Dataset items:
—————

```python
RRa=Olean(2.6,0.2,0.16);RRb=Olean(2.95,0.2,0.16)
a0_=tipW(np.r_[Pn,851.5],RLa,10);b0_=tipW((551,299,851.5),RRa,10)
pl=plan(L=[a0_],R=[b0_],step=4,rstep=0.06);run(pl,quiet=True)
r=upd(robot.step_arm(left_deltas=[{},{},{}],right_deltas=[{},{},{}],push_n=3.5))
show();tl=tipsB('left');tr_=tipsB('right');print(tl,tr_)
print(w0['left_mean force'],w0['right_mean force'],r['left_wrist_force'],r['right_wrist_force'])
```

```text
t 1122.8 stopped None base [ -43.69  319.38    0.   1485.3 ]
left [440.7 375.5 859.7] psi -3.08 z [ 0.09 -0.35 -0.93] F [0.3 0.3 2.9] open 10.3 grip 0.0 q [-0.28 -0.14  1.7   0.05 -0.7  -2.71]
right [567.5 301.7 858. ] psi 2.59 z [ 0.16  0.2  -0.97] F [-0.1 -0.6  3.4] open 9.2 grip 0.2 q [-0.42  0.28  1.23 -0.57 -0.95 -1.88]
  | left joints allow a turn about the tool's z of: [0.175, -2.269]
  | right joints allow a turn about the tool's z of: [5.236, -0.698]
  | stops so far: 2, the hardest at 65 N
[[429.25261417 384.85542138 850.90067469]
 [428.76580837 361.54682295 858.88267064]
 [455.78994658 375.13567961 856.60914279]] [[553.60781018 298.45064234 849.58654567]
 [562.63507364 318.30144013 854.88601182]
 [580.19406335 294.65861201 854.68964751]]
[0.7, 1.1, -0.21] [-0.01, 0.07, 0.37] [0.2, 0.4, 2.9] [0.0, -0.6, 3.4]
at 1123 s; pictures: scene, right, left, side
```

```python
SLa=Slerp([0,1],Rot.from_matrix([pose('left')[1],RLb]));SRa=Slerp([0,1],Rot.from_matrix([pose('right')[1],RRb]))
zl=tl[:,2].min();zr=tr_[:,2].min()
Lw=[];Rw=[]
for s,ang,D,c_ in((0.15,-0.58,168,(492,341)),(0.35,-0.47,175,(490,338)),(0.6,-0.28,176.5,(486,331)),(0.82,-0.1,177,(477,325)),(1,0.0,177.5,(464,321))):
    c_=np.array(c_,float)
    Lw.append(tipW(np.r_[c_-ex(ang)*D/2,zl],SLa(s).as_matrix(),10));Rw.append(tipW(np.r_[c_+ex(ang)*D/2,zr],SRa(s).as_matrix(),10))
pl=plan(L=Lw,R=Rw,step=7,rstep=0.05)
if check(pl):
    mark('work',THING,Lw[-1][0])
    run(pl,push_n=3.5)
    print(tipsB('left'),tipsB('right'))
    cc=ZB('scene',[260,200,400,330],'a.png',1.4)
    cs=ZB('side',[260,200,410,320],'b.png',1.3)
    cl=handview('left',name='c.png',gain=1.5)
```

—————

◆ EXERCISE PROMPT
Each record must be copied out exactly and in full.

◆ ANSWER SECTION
```python
RRa=Olean(2.6,0.2,0.16);RRb=Olean(2.95,0.2,0.16)
a0_=tipW(np.r_[Pn,851.5],RLa,10);b0_=tipW((551,299,851.5),RRa,10)
pl=plan(L=[a0_],R=[b0_],step=4,rstep=0.06);run(pl,quiet=True)
r=upd(robot.step_arm(left_deltas=[{},{},{}],right_deltas=[{},{},{}],push_n=3.5))
show();tl=tipsB('left');tr_=tipsB('right');print(tl,tr_)
print(w0['left_mean force'],w0['right_mean force'],r['left_wrist_force'],r['right_wrist_force'])
```

```text
t 1122.8 stopped None base [ -43.69  319.38    0.   1485.3 ]
left [440.7 375.5 859.7] psi -3.08 z [ 0.09 -0.35 -0.93] F [0.3 0.3 2.9] open 10.3 grip 0.0 q [-0.28 -0.14  1.7   0.05 -0.7  -2.71]
right [567.5 301.7 858. ] psi 2.59 z [ 0.16  0.2  -0.97] F [-0.1 -0.6  3.4] open 9.2 grip 0.2 q [-0.42  0.28  1.23 -0.57 -0.95 -1.88]
  | left joints allow a turn about the tool's z of: [0.175, -2.269]
  | right joints allow a turn about the tool's z of: [5.236, -0.698]
  | stops so far: 2, the hardest at 65 N
[[429.25261417 384.85542138 850.90067469]
 [428.76580837 361.54682295 858.88267064]
 [455.78994658 375.13567961 856.60914279]] [[553.60781018 298.45064234 849.58654567]
 [562.63507364 318.30144013 854.88601182]
 [580.19406335 294.65861201 854.68964751]]
[0.7, 1.1, -0.21] [-0.01, 0.07, 0.37] [0.2, 0.4, 2.9] [0.0, -0.6, 3.4]
at 1123 s; pictures: scene, right, left, side
```

```python
SLa=Slerp([0,1],Rot.from_matrix([pose('left')[1],RLb]));SRa=Slerp([0,1],Rot.from_matrix([pose('right')[1],RRb]))
zl=tl[:,2].min();zr=tr_[:,2].min()
Lw=[];Rw=[]
for s,ang,D,c_ in((0.15,-0.58,168,(492,341)),(0.35,-0.47,175,(490,338)),(0.6,-0.28,176.5,(486,331)),(0.82,-0.1,177,(477,325)),(1,0.0,177.5,(464,321))):
    c_=np.array(c_,float)
    Lw.append(tipW(np.r_[c_-ex(ang)*D/2,zl],SLa(s).as_matrix(),10));Rw.append(tipW(np.r_[c_+ex(ang)*D/2,zr],SRa(s).as_matrix(),10))
pl=plan(L=Lw,R=Rw,step=7,rstep=0.05)
if check(pl):
    mark('work',THING,Lw[-1][0])
    run(pl,push_n=3.5)
    print(tipsB('left'),tipsB('right'))
    cc=ZB('scene',[260,200,400,330],'a.png',1.4)
    cs=ZB('side',[260,200,410,320],'b.png',1.3)
    cl=handview('left',name='c.png',gain=1.5)
```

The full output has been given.